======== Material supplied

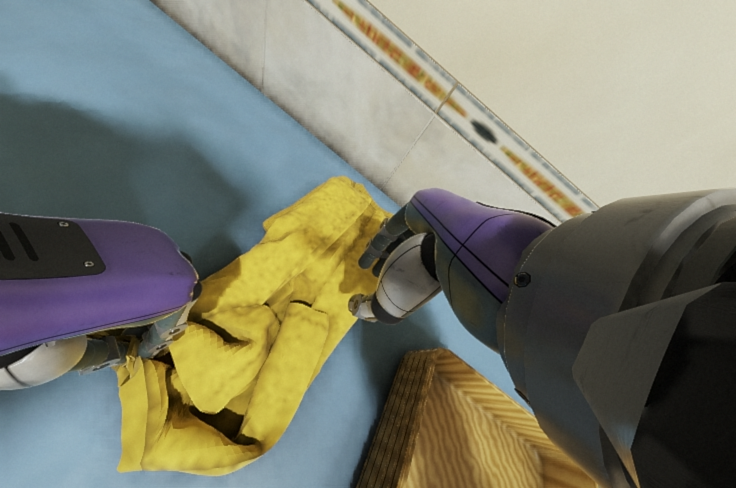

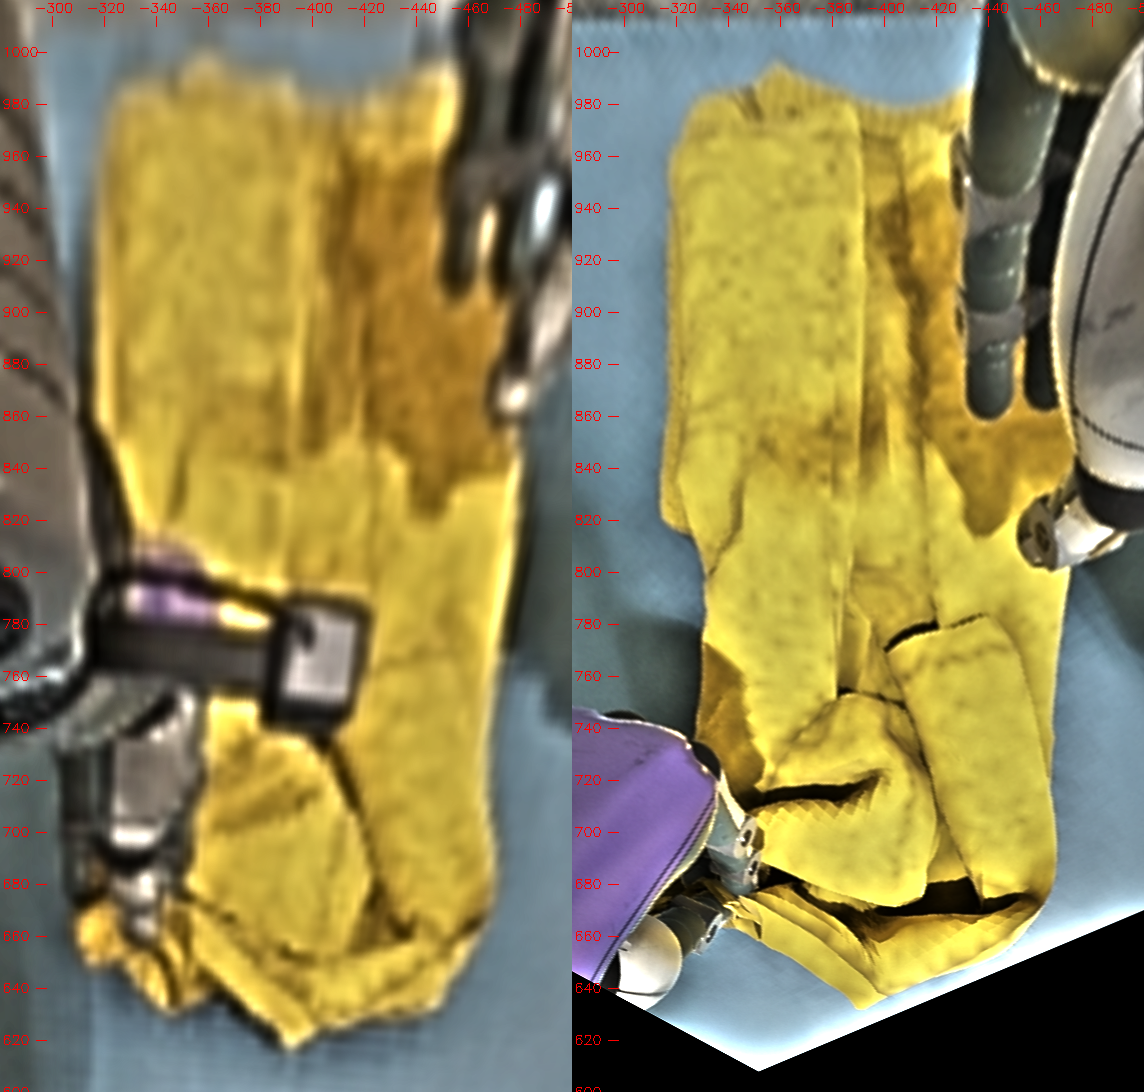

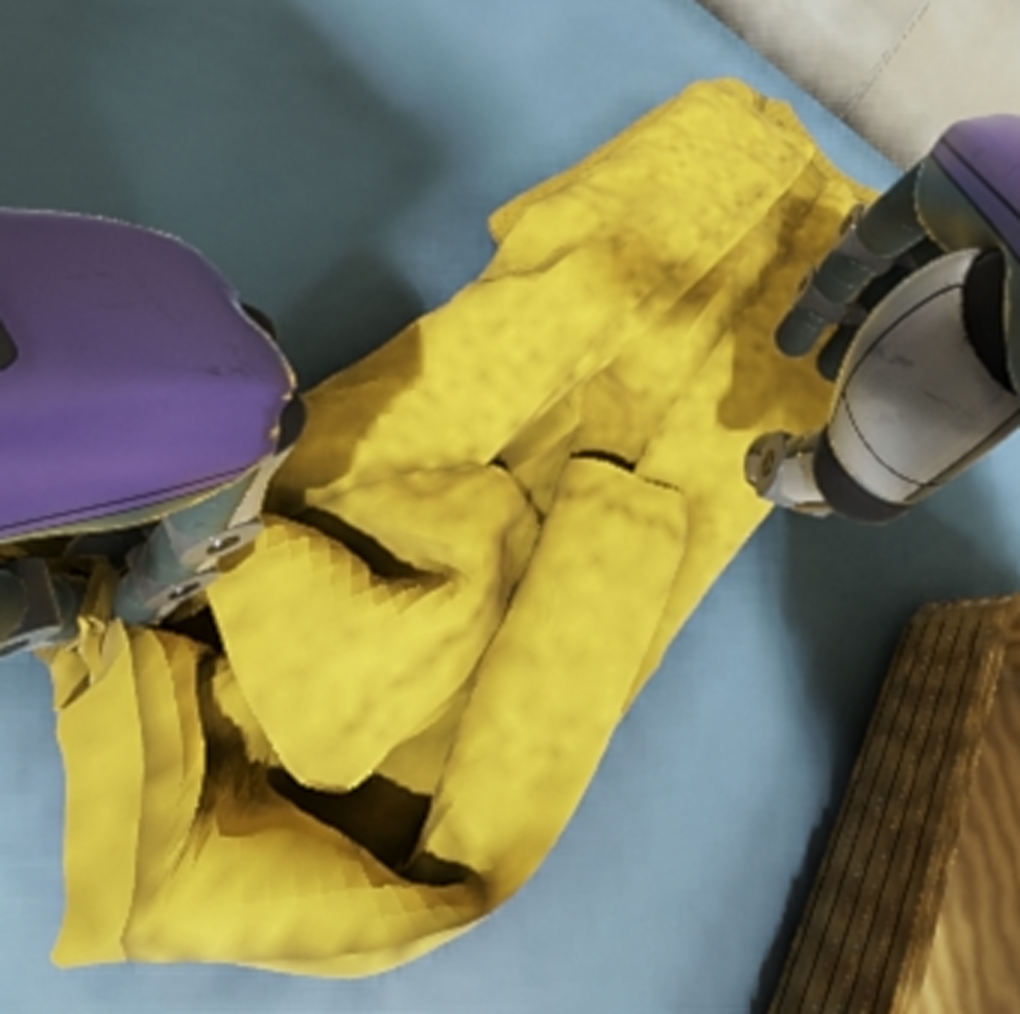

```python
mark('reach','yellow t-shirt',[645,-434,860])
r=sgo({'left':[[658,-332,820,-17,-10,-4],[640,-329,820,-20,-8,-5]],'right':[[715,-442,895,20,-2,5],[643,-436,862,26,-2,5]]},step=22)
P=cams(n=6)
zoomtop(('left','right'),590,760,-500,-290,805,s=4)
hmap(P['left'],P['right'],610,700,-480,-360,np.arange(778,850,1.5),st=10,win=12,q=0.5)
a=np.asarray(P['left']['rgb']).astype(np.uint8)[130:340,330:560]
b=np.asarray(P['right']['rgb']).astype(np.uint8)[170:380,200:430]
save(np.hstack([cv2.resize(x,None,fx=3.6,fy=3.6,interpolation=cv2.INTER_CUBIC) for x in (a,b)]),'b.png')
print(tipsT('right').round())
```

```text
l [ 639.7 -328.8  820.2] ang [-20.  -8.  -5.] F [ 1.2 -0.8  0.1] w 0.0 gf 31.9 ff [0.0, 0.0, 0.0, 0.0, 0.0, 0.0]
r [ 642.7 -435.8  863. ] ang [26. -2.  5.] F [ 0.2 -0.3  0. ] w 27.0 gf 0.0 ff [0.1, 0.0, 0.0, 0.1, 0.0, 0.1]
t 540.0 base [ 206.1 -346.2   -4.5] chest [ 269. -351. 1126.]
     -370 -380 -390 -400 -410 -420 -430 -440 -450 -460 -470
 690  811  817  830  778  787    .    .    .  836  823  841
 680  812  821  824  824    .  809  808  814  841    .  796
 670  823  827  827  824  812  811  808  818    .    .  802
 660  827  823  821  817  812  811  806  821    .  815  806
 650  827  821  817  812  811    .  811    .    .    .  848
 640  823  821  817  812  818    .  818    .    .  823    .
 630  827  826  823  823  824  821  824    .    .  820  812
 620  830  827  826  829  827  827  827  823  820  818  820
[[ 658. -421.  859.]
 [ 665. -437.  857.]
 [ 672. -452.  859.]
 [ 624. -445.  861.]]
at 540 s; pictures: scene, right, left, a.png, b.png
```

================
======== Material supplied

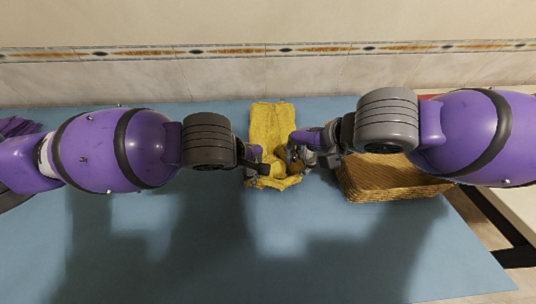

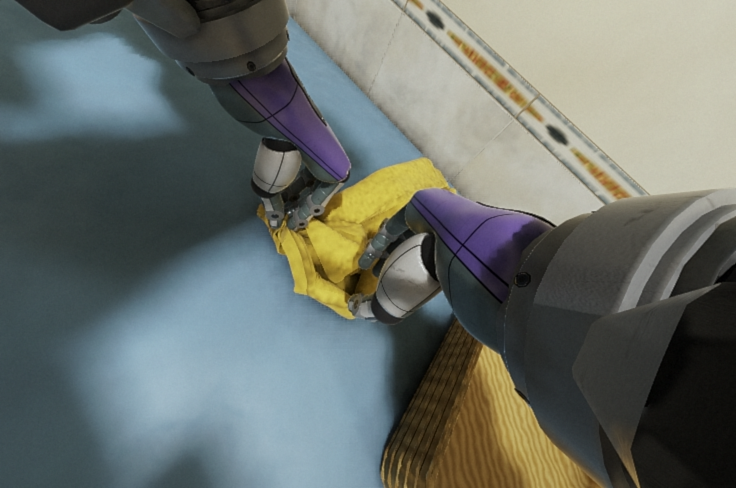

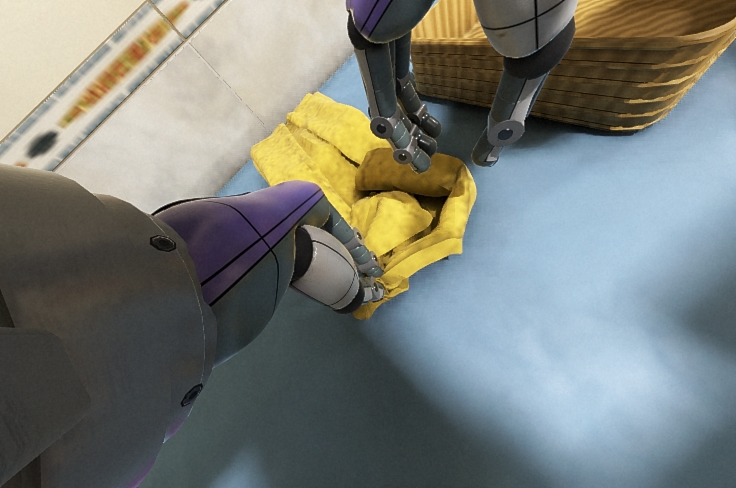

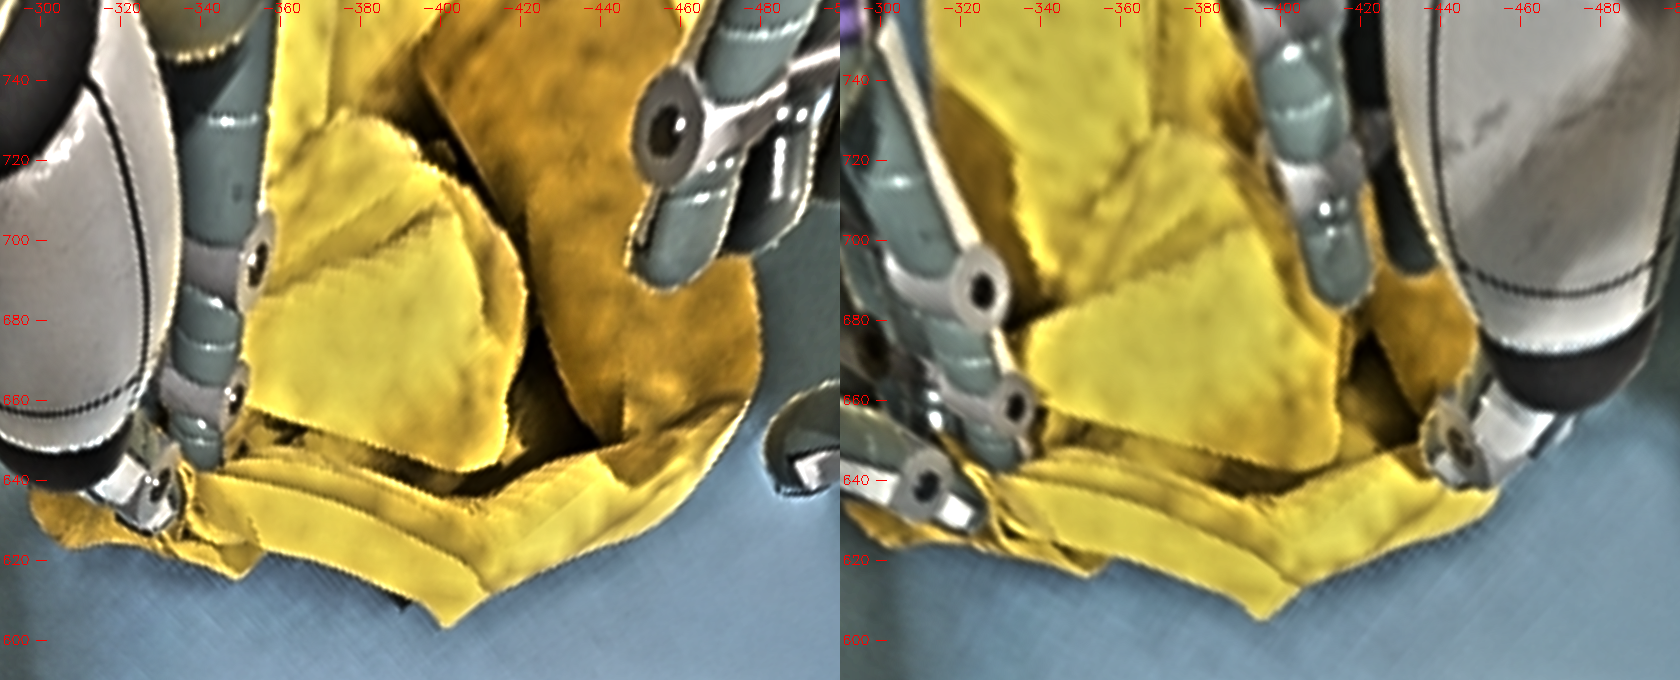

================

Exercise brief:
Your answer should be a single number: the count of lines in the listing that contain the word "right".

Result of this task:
6